The time has finally come for me to put my house up on the market for sale. I have thought about selling it a few times over the past two years, but none of those times ever really felt right. This time it feels right. About two weeks ago, a settled feeling came over me. I felt as if my mind and body was letting me know that it is time to say farewell to my house and New York state.

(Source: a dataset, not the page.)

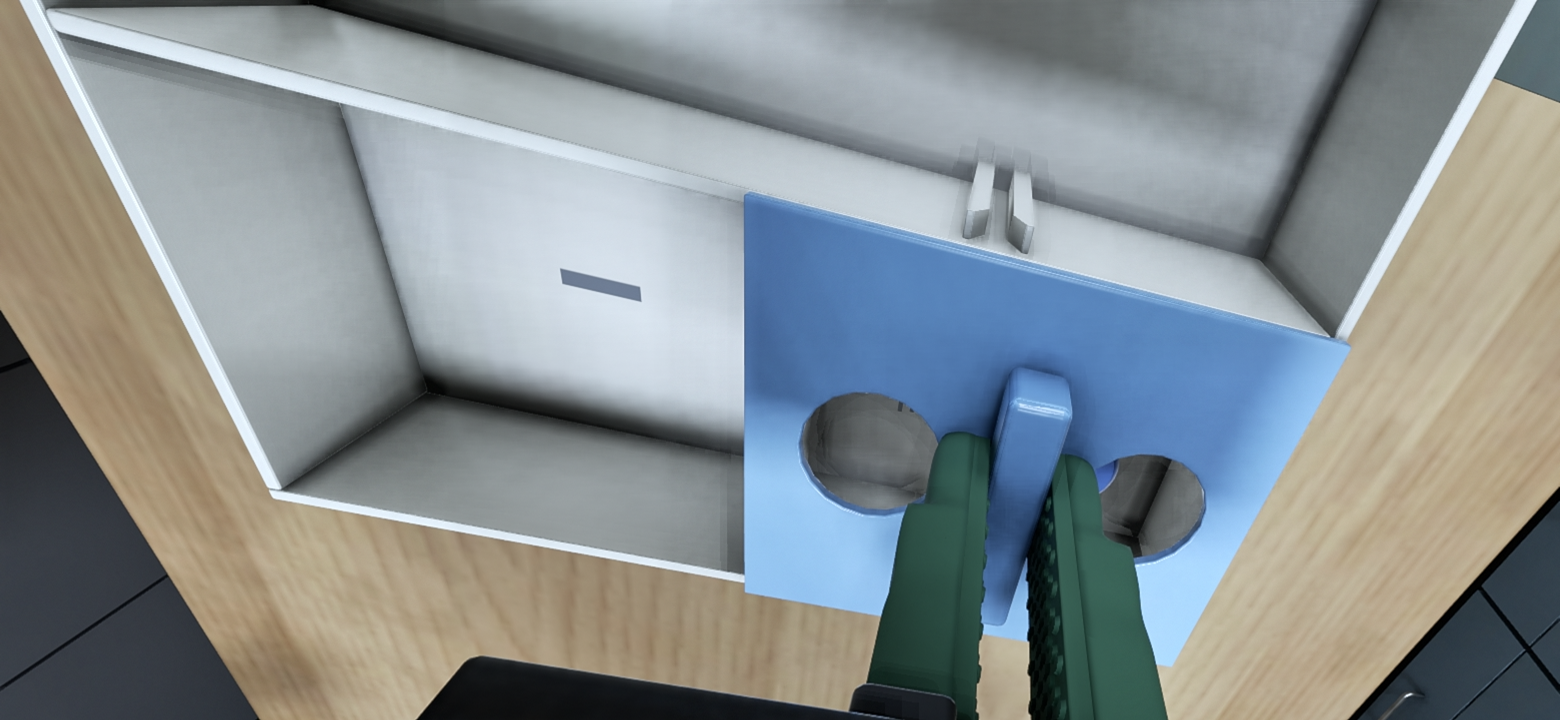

I do love New York. New York City is a cultural mecca and extremely diverse. Upstate NY is particularly beautiful. I love the lushness of the landscape and experiencing the four seasons. However, I have lived here since I came to America when I was two years old. First in Brooklyn in NYC and then Upstate since 1991. It is time for a change. I greatly desire to experience living in another part of the country. I am also not crazy about the harsh Upstate NY winters. I do not like shoveling snow, and I have never been able to find someone who is willing to shovel the snow that falls in front of my house in a way that does the job well, and without me having to be concerned that it will get done at all. If I want it done right, I have to do it myself. If we get a major snowstorm I have to go out there and shovel about every hour to keep up with it as the snow falls for hours throughout the day, and sometimes into the night.

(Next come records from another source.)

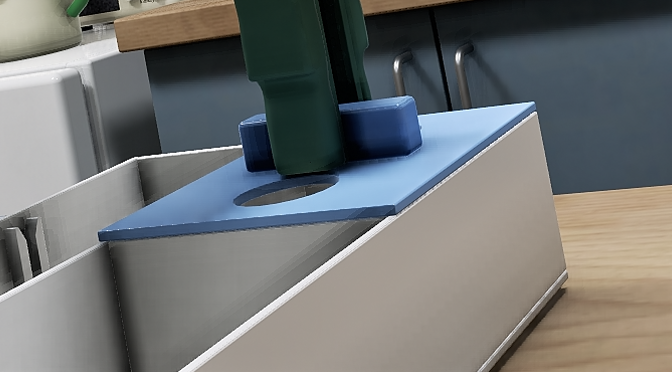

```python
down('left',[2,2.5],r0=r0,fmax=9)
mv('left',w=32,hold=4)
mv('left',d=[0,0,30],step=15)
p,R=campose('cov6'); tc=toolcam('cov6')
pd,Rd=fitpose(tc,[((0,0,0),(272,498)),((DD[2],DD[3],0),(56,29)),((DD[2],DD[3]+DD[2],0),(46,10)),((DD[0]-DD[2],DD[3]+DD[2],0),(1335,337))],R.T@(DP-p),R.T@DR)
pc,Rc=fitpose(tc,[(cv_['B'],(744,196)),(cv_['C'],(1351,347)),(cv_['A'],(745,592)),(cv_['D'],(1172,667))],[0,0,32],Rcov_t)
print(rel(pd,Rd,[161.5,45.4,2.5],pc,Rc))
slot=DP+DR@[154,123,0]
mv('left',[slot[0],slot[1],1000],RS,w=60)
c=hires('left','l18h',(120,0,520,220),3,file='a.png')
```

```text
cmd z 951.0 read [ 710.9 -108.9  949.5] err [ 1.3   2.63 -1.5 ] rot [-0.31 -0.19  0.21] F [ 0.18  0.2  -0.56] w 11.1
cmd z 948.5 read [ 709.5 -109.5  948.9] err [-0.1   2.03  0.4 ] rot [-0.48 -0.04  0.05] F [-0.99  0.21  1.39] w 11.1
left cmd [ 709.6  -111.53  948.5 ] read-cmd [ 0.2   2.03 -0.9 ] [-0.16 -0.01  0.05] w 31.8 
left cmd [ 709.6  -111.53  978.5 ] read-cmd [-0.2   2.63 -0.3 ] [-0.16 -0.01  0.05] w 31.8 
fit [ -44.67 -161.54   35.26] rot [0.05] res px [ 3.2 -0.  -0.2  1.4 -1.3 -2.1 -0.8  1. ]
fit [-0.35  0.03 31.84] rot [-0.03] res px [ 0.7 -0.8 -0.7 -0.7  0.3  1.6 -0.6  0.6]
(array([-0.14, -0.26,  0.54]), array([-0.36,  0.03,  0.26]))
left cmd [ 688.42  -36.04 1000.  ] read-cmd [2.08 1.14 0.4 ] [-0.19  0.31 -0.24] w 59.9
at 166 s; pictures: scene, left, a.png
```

I am currently interviewing realtors. By Monday I plan to make my decision on who will list my house.
This house that I have been living in since 2004 has been such an honor and a blessing in my life. I love old historic homes, so I enjoyed restoring this Queen Anne Victorian. My wish is that its next steward will love her, at least, as much as I did, and continues to do her justice. Before I came along she had gone through more than a dozen years of abuse by slumlords. It is a miracle that she was still standing when I decided to buy a house here, but that is a testament to her strength. Houses are not built like they used to be.